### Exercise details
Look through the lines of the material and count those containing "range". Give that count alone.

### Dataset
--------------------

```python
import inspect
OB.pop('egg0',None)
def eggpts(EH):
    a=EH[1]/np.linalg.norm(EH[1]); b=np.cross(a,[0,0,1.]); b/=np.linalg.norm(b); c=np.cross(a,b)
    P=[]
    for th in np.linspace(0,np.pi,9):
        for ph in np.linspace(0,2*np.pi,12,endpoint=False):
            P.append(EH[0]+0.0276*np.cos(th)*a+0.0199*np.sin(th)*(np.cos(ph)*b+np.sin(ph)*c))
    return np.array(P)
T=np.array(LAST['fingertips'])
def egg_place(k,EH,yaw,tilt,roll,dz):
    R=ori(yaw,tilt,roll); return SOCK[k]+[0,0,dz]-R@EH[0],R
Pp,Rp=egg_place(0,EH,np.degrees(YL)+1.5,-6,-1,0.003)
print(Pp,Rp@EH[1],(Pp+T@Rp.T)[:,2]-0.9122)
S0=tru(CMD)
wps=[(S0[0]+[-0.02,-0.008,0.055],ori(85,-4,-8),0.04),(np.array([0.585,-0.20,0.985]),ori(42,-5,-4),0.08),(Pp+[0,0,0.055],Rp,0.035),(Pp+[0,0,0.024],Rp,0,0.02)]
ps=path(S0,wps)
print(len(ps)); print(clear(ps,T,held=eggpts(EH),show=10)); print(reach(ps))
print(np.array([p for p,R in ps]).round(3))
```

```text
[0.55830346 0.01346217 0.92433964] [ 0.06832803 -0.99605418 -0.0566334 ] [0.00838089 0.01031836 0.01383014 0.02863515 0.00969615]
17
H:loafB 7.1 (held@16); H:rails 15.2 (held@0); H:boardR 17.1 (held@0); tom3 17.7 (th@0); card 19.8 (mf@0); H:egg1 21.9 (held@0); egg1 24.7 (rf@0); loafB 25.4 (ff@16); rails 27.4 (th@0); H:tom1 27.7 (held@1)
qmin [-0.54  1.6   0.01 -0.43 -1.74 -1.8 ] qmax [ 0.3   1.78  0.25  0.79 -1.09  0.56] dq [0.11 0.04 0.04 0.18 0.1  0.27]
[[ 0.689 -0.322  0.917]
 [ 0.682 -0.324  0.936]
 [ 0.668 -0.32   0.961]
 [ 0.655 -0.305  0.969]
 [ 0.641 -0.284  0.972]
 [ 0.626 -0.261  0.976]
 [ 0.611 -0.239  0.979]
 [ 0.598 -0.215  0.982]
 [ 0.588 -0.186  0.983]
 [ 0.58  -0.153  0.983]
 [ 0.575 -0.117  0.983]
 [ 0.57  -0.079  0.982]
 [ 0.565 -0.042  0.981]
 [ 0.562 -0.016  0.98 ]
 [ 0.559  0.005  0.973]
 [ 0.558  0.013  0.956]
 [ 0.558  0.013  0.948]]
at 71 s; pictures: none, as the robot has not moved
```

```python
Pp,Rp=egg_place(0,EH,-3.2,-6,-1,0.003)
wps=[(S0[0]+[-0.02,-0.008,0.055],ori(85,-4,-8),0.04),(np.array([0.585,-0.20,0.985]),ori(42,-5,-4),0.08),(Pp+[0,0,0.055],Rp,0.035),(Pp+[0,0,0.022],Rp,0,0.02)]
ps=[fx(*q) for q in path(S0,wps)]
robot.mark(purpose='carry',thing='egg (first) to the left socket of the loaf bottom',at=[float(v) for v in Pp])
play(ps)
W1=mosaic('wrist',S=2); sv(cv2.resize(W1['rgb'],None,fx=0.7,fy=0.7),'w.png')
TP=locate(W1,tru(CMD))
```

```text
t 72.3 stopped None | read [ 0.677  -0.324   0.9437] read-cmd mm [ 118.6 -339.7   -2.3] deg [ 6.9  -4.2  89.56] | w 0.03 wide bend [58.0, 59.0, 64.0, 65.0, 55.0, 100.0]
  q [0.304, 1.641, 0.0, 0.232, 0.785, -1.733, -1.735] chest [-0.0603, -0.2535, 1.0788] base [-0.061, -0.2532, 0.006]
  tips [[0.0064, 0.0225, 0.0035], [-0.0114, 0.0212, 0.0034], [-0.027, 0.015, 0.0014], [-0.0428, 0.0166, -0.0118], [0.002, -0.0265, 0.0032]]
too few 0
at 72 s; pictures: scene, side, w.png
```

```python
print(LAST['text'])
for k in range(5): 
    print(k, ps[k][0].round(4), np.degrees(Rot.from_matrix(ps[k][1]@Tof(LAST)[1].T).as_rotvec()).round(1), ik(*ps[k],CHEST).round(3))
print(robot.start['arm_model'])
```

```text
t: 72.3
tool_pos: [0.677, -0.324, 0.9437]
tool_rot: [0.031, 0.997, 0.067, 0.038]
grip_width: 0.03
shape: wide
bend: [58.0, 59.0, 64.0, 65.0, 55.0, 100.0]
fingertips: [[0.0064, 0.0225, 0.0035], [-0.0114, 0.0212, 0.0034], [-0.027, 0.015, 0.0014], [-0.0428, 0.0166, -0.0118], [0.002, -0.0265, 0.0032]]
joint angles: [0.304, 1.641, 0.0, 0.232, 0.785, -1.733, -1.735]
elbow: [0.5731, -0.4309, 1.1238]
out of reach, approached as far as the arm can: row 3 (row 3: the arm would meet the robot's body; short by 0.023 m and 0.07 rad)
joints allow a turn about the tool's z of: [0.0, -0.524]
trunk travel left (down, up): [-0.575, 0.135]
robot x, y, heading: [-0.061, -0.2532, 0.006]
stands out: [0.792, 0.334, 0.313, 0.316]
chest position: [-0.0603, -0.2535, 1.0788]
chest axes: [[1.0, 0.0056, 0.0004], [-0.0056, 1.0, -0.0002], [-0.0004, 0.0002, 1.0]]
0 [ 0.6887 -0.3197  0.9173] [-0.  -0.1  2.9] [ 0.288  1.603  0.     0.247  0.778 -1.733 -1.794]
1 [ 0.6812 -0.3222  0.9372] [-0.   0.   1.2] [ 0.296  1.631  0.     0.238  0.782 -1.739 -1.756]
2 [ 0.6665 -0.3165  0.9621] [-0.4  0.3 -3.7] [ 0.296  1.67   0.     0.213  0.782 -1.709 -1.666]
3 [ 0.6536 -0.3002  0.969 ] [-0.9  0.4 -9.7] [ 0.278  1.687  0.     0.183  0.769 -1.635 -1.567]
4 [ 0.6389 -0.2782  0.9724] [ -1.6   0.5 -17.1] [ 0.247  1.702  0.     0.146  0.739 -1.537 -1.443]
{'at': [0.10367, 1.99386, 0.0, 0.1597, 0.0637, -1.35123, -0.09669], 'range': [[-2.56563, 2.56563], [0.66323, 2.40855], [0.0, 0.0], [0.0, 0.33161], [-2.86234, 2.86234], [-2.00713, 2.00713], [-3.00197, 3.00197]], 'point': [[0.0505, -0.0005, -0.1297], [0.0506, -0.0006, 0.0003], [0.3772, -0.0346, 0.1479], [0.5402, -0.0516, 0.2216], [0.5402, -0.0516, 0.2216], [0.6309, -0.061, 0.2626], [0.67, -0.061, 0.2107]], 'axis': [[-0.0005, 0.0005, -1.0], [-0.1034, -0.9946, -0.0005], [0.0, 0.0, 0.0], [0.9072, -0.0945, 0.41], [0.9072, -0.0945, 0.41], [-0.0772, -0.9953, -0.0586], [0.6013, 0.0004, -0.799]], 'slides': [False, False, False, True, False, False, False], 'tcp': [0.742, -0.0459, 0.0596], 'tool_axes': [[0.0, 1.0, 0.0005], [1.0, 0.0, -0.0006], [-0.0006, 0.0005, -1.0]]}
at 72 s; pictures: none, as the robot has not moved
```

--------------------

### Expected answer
2